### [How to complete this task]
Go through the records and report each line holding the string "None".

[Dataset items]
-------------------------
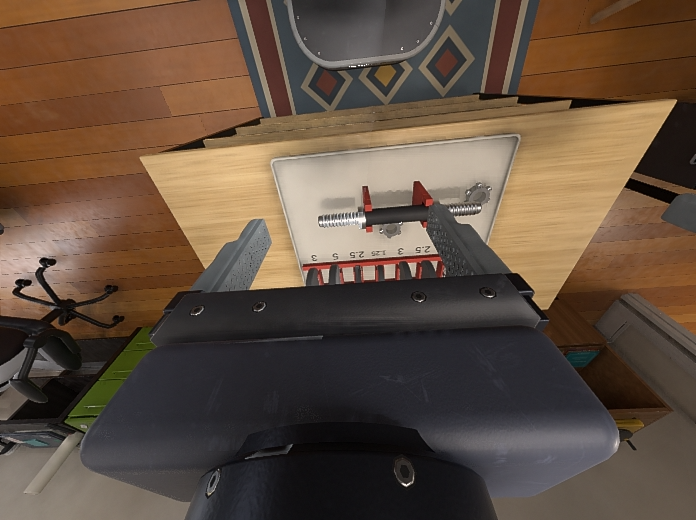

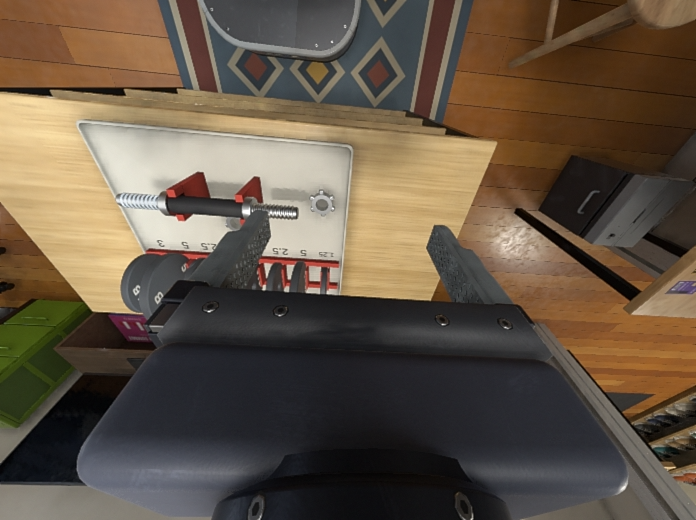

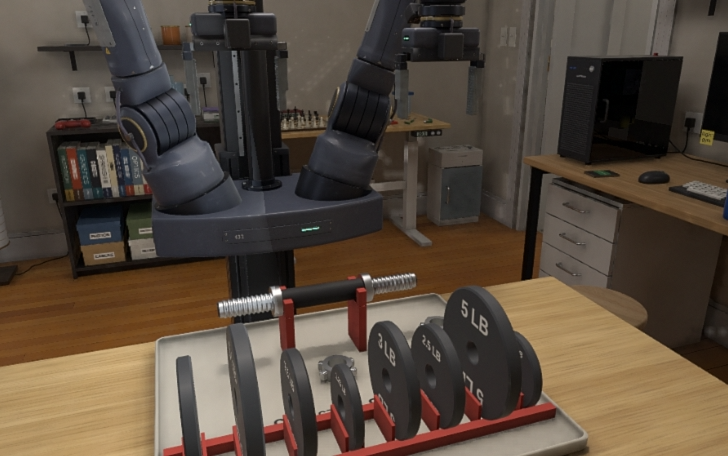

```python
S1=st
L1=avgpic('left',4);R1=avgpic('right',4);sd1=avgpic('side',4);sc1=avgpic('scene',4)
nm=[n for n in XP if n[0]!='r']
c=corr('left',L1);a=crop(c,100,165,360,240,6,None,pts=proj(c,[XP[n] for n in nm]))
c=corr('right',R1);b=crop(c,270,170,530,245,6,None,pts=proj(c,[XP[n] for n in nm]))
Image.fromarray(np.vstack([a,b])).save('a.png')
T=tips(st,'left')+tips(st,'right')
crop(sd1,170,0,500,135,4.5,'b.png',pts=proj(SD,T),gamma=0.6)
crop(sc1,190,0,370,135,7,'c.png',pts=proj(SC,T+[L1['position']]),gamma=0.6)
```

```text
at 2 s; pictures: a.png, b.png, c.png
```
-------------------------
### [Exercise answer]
c=corr('left',L1);a=crop(c,100,165,360,240,6,None,pts=proj(c,[XP[n] for n in nm]))
c=corr('right',R1);b=crop(c,270,170,530,245,6,None,pts=proj(c,[XP[n] for n in nm]))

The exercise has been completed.